Est-ce qu’aujourd’hui, 90 €, ça marche pour tout le monde ? Non. Le prix a augmenté de 10 € depuis l’année dernière, et on nous l’a fait remarquer. Mais il est important de préciser que c'est une première édition. Nos enjeux d'entrée d'argent dépendent de nos partenaires financiers et la plupart n’investissent pas massivement sur des projets encore inexistants. Nous avons quand même tout fait pour rester en dessous de la moyenne de prix de nos concurrents.
Pour l’édition 2023, avez-vous réussi le pari de faire acheter des billets à des personnes qui ne vont pas d’habitude en festival ?
Les codes postaux des commandes nous l’ont confirmé, mais on l’a surtout ressenti à travers les commentaires sous nos publications. Par exemple, quand on a partagé le line up et la division entre les différentes scènes, plein de personnes demandaient pourquoi il y avait des artistes en même temps que d’autres, et comment être partout à la fois. On ressentait, lorsqu’on ne nous le disait pas frontalement, que c’était le premier de beaucoup de jeunes. L’année dernière, c’était à Choisy-le-Roi, dans le 94, et 70 % des acteurs du festival venaient du Val-de-Marne : les associations, les bénévoles, la production, la nourriture…
Comment s’assurer que les billets ne soient pas raflés par les habitué·e·s des festivals ?
Tu ne peux pas sélectionner. La programmation parle à beaucoup de monde. Cette année, on est en mesure d’accueillir 23 000 personnes par jour. Yardland ne ferme ses portes à personne, c’est aussi important qu’il parle à tout le monde.
L’associatif, pôle majeur de la vie en banlieue, est aussi mis en avant. C’était important pour vous ?

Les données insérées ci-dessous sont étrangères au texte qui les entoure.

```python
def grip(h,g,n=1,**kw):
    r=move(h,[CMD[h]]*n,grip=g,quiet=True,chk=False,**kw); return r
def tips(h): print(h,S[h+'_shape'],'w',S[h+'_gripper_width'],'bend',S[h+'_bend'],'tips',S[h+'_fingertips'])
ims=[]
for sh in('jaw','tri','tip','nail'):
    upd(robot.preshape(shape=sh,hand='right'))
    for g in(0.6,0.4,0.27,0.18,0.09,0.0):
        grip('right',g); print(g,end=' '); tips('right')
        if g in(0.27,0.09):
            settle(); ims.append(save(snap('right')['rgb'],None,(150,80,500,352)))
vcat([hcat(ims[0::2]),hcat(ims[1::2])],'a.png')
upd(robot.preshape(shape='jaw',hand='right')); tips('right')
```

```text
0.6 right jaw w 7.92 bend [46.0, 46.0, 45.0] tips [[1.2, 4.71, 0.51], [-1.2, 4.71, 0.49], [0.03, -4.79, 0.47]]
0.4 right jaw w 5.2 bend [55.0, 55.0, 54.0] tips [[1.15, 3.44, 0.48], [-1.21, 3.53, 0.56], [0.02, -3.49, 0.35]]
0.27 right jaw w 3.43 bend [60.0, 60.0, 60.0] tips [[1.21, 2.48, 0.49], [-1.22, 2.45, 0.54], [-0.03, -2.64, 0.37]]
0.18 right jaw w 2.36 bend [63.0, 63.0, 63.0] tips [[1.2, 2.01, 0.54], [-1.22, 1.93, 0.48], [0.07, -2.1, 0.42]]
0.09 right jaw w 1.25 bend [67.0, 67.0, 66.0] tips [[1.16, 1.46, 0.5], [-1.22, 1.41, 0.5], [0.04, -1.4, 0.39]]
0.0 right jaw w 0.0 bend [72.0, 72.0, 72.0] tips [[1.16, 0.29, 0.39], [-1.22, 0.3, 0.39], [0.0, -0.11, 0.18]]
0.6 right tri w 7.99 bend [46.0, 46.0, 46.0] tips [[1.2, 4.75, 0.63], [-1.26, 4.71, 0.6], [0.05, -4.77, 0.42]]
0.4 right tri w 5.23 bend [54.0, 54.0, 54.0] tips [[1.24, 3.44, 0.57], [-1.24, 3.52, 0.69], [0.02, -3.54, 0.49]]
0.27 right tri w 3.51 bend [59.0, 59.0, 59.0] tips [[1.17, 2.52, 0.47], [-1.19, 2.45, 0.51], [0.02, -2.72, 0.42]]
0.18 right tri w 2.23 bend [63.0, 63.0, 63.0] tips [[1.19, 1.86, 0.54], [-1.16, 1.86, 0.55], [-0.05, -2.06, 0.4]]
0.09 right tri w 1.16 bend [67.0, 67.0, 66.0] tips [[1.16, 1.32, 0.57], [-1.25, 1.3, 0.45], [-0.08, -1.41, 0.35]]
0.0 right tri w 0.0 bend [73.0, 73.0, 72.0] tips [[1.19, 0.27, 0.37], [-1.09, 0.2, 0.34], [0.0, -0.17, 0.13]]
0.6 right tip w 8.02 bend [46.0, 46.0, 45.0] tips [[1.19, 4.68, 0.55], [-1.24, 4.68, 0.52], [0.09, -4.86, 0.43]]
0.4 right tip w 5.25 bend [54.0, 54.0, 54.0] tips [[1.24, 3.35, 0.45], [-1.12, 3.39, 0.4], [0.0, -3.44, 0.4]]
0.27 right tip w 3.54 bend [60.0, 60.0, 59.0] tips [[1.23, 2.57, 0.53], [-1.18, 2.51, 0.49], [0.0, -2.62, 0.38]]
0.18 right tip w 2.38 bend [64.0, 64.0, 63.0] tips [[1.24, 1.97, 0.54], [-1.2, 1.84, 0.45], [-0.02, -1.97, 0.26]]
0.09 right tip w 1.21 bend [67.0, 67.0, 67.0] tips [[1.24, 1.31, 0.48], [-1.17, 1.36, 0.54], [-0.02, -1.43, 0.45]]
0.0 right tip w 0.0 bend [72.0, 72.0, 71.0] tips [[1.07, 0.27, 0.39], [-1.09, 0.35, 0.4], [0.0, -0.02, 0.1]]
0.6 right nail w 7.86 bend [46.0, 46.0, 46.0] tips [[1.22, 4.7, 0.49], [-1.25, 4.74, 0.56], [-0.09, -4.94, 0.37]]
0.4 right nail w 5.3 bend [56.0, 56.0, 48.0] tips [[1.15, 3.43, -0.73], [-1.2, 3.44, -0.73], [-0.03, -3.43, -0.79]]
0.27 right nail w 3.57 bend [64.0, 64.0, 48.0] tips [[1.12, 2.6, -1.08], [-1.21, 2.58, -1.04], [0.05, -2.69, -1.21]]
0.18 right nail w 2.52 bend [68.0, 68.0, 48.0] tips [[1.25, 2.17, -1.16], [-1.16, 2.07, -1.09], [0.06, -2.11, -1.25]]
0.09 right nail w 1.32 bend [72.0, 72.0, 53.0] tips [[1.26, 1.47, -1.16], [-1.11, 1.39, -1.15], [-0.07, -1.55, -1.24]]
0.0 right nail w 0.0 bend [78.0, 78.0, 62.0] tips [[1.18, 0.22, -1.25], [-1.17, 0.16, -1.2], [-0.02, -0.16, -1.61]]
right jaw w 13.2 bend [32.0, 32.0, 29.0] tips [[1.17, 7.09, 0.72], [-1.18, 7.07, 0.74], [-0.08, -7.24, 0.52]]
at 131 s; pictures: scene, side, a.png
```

C’est le cœur du festival. Il y a un espace au centre de l’Hippodrome qui regroupe une quinzaine d’associations. Toutes vont pouvoir faire de la sensibilisation sur leur sujet de prédilection comme elles le souhaitent. Elles ne paient pas leur emplacement, et elles reçoivent chacune des invitations qu'elles pourront distribuer aux personnes proches de leur cause. On participe aussi à les faire grandir, en les aidant sur la communication, à produire des contenus… L’année dernière, toute l’équipe de l’Alésia FC, partenaire de Yard, a été invitée ainsi que tous les gagnants de la CAN du 18e arrondissement. C’est important pour nous qu’ils vivent l’expérience. On sait qu’ils n’auraient pas pris de billets sans ça.